While in Kenya to celebrate the golden jubilee of Weep Not, Child, Ngugi, he reminded his audience about Njonjo and Gashamba — a young man from Nyeri who had tried to make an aeroplane.

Instead of seeing, nurturing and tapping the potential in Gashamba, the then Attorney General, Charles Njonjo, one of the most educated Kenyans then, trashed this young man just as much as he praised the inventions from the West.

This is what “critics” like professor Mwangi are doing when they declare Kenyan writing is not just dead but that it never existed. One cannot help but feel the sense of “us” and “them” in the author-critic discourse that we encounter today.

Yet the critic and the author should be working together. Their pursuits are not so different!

They simply offer dissimilar ways of expressing and playing with ideas about the different circumstances we grapple with.

A few good critics have helped grow literature in Kenya. Apart from commenting on texts, they make recommendations for improvement. Theirs is not just a simple commentary on a text but an active engagement with it.
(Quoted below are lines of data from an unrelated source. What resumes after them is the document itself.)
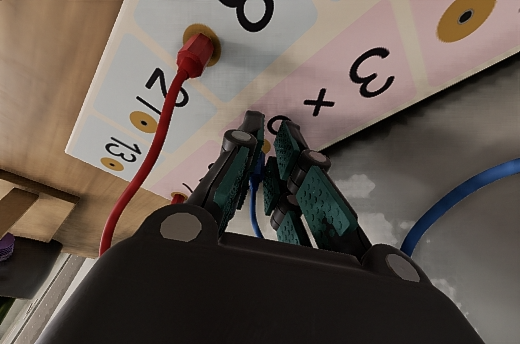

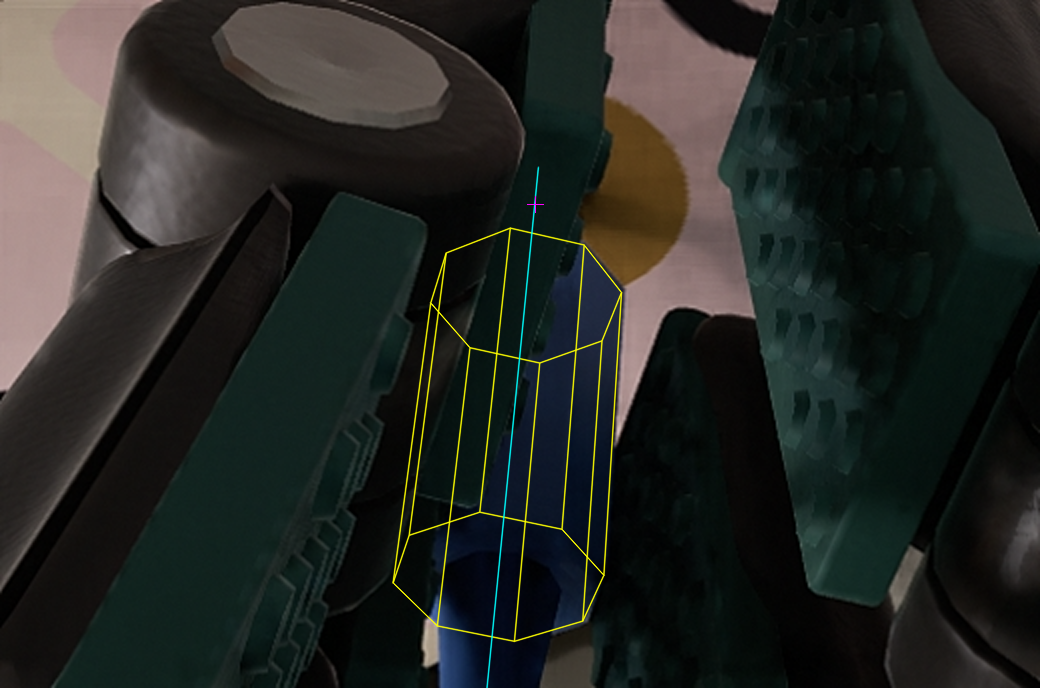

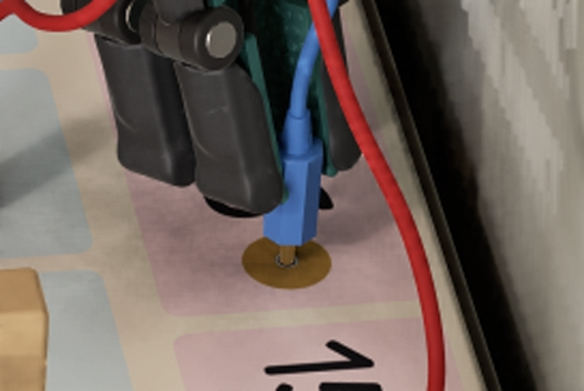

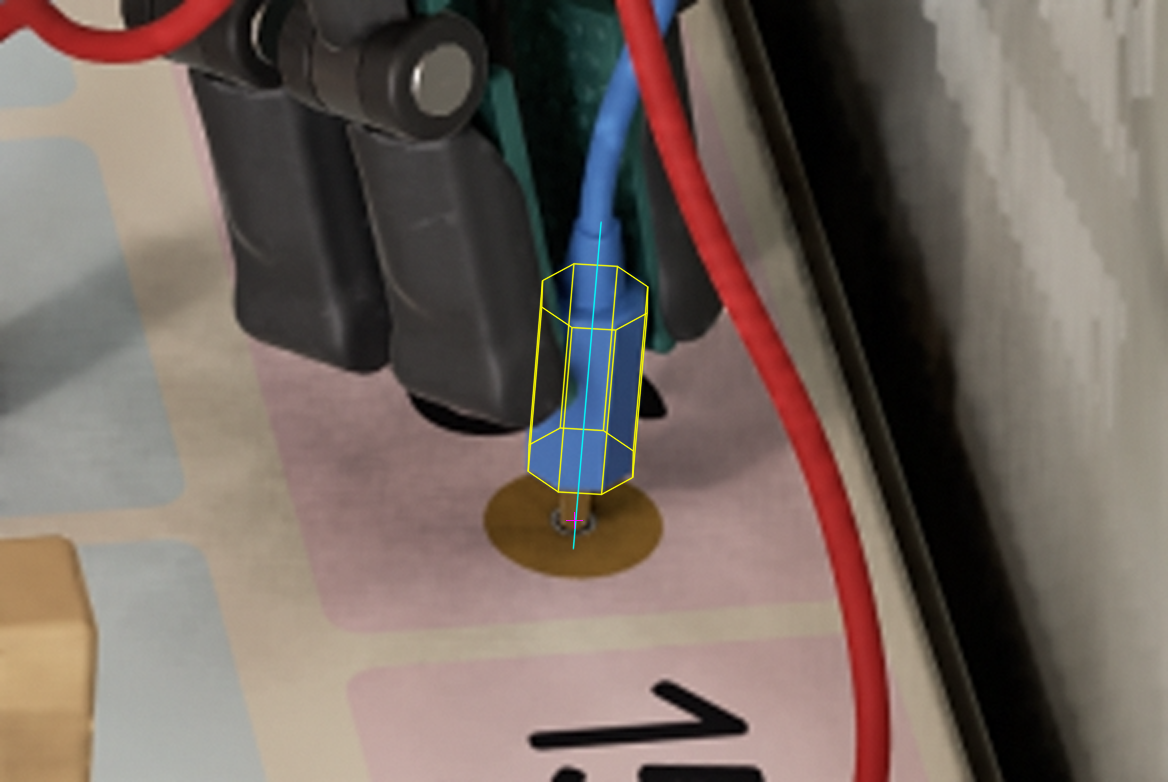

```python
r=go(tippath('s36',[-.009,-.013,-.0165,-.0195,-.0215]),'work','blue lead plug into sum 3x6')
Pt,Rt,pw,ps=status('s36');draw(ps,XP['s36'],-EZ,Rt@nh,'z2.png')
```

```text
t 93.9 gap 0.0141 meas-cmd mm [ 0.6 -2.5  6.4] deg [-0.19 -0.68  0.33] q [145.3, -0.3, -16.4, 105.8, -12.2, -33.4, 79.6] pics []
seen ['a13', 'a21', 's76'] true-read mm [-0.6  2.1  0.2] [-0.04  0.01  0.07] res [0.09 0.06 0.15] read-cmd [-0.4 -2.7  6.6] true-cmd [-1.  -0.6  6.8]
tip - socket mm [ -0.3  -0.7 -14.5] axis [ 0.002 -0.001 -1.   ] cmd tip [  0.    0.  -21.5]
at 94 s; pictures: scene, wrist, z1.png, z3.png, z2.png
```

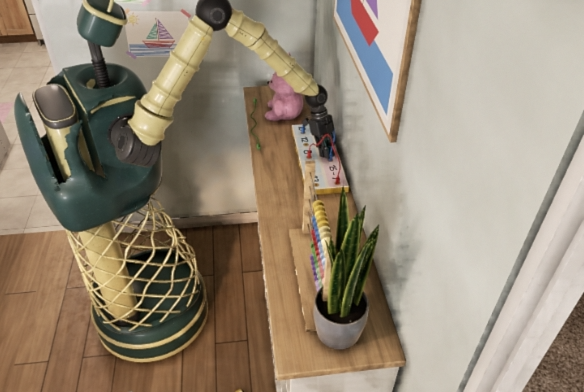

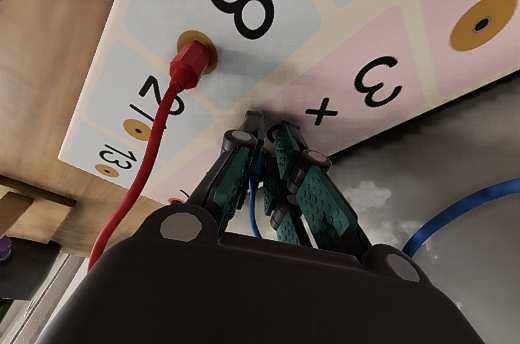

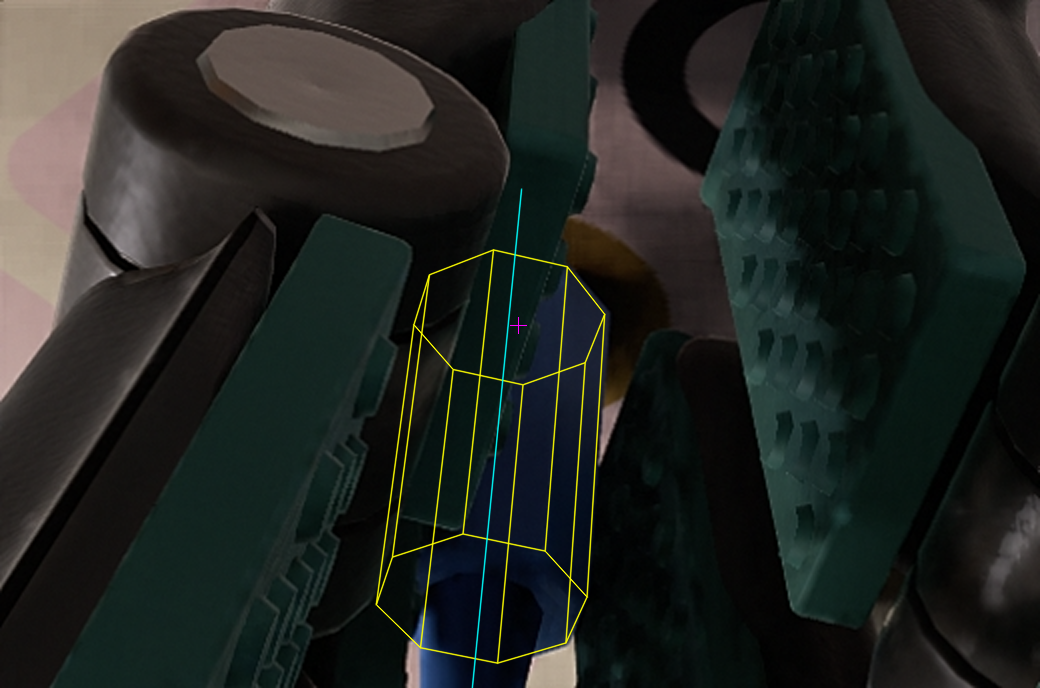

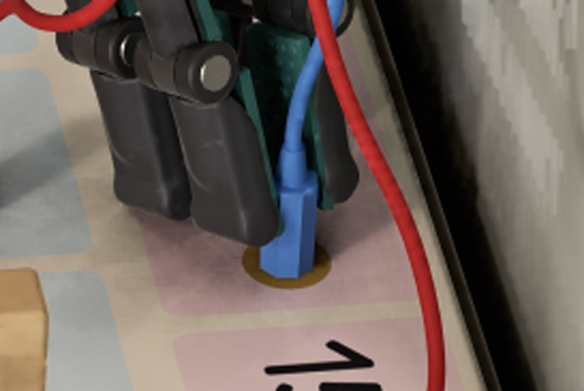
To them criticism is integral to the way in which the text works.

May be it is about time we talked about validation.

A few discussants have advanced the argument that you cannot understand spirits if you are not of or are, a spirit.

They have wondered if the critics have ever been in dark places seeking the ever-elusive muse so as to write what someone else might review and say, this is the acme of writing.

Instead of hurling insults, a literary critic should be determining the presence or absence of artistic value in the text under their microscope — but they should not stop there and should give recommendations for improvement.

The critic’s recommendations should in turn help the writer to better the work, and attract and delight the readers. Really, criticism is not hating, but some critics have insisted that their job is not to appease anyone. Without doubt, no one expects them to, just as we do not expect their vitriol.

Commonsense, which is a quality any critic should have, is really lacking amongst our critics.

Clear thinking can only come about if the critic divorces him or herself from all the prejudices they may have against the work, publishing house and/ or the author.

The critic should not approach the work with a formed opinion. Instead, he or she should interpret literary values based on his or her knowledge and experience without an aggressive and unreasonable belief or prejudice.

This is what will enable one to evaluate the excellence or shortcomings of literary works in an efficient objective way.

As I pointed out earlier, the critic and the author are not so different save for their sometimes, disparate views.

Clearly, one cannot have a literary view of a text without being part of, in it or by the authorship.

For a critic to understand an author’s works, he or she must know the fact that he or she needs to put himself in the place of a writer so that he can appraise the work from the viewpoint of a writer as well.

I expect this of a credible critic and I have to say most of them have failed in this, and their carping tastes have not been helpful. Some critics are unrepentant bullies.

Every arena has a seat for a critic, for even the writer is his or her own critic. However, constructive criticism is what will grow Kenya’s creative works.